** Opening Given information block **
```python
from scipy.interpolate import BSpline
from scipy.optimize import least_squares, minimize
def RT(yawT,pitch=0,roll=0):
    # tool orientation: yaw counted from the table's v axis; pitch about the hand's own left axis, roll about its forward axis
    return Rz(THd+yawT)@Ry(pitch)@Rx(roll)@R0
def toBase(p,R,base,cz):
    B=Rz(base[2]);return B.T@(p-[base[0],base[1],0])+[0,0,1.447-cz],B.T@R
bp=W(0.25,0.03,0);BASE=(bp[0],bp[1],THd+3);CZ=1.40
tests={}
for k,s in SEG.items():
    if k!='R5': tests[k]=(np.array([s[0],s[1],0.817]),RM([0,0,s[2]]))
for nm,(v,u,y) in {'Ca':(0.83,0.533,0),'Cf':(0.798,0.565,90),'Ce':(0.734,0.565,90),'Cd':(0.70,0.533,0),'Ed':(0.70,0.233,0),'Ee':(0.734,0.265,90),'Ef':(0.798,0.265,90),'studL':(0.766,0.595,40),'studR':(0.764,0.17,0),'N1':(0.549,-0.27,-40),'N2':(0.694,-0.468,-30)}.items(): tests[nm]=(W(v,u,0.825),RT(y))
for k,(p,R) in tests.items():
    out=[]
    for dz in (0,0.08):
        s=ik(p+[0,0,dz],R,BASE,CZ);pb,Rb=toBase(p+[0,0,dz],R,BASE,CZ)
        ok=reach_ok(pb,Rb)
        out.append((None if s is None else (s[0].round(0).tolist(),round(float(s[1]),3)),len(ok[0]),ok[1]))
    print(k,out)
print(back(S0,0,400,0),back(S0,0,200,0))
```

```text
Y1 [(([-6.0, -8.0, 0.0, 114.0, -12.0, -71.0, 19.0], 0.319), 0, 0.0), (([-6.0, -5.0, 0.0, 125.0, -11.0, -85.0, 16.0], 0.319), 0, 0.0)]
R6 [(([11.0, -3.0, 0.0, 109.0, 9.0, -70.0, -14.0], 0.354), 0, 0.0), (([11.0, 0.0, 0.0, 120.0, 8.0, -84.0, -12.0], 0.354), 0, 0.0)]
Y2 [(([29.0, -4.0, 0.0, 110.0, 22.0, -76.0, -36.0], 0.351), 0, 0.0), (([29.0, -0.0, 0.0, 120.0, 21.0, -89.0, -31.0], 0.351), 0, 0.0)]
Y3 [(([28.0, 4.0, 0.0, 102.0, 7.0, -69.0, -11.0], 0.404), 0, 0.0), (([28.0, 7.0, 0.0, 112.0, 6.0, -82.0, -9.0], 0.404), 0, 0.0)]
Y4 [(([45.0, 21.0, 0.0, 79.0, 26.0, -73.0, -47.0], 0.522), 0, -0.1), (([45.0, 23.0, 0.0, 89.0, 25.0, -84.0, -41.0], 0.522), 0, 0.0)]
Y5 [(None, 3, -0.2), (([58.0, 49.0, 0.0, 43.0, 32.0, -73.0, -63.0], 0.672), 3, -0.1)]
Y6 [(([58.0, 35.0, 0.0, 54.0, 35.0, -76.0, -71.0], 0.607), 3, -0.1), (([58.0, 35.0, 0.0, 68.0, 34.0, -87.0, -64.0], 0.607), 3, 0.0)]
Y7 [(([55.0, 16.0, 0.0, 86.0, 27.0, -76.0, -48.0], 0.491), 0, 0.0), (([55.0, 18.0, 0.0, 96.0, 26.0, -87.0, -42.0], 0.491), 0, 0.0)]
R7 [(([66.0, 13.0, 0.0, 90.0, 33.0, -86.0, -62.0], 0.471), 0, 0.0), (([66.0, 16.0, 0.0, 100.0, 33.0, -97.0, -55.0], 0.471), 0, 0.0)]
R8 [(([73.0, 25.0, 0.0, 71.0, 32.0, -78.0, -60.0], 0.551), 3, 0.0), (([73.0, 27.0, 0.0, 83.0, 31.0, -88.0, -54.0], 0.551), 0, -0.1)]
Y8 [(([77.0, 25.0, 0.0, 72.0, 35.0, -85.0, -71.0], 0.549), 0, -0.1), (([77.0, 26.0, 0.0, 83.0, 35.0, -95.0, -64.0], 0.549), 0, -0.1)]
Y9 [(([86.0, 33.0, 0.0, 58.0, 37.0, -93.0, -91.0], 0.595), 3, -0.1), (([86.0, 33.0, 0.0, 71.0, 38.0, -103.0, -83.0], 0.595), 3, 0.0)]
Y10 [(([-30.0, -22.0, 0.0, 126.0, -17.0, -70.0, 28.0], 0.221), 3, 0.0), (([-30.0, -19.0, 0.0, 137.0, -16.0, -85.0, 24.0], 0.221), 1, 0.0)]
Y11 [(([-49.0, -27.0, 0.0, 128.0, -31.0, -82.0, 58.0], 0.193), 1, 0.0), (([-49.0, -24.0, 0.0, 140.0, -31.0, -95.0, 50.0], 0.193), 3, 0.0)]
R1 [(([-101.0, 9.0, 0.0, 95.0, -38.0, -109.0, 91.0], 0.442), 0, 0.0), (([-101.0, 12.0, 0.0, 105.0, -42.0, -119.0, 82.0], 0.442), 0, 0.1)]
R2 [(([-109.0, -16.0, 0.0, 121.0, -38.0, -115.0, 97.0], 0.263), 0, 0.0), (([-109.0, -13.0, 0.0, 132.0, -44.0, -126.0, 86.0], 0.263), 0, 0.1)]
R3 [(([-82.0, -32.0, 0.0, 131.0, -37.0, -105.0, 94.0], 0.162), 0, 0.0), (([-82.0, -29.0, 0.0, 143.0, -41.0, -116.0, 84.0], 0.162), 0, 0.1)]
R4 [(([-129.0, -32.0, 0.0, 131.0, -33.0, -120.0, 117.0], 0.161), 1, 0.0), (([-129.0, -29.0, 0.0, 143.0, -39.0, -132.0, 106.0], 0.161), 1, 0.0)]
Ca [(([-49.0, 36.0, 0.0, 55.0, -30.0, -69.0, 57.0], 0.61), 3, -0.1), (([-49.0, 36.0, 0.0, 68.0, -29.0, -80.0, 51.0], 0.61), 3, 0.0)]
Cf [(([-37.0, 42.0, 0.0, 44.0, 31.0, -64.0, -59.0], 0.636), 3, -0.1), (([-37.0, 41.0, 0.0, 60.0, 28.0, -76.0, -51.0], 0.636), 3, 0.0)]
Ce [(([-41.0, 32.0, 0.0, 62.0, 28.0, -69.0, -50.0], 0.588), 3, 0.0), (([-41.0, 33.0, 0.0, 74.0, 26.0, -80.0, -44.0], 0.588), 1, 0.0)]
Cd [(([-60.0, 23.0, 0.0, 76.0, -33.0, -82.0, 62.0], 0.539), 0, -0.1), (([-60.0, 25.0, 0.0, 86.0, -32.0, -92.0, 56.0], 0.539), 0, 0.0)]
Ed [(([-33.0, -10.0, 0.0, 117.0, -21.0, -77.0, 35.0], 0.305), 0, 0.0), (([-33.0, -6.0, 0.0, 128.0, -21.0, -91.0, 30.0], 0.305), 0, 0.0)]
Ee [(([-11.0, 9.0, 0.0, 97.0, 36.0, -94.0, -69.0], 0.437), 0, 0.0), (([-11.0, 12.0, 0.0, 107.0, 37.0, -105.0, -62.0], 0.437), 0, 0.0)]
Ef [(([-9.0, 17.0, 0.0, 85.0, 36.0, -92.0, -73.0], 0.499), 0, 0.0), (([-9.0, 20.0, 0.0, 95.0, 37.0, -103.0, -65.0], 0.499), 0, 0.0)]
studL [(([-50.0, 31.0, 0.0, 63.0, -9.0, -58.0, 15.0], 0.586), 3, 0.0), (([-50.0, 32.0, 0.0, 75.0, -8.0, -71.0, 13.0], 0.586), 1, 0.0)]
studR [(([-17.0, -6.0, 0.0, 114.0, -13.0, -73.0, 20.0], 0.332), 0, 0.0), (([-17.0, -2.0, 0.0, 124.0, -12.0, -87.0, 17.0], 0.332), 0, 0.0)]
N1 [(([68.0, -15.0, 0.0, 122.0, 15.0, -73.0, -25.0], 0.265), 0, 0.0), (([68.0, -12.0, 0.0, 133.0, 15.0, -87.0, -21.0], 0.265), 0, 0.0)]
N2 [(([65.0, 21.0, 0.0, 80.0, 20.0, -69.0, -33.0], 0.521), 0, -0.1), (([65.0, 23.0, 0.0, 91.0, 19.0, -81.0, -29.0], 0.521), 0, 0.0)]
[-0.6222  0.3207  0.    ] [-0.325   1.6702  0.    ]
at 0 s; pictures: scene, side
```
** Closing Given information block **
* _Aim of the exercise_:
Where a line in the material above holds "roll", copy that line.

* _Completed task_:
def RT(yawT,pitch=0,roll=0):
    # tool orientation: yaw counted from the table's v axis; pitch about the hand's own left axis, roll about its forward axis
    return Rz(THd+yawT)@Ry(pitch)@Rx(roll)@R0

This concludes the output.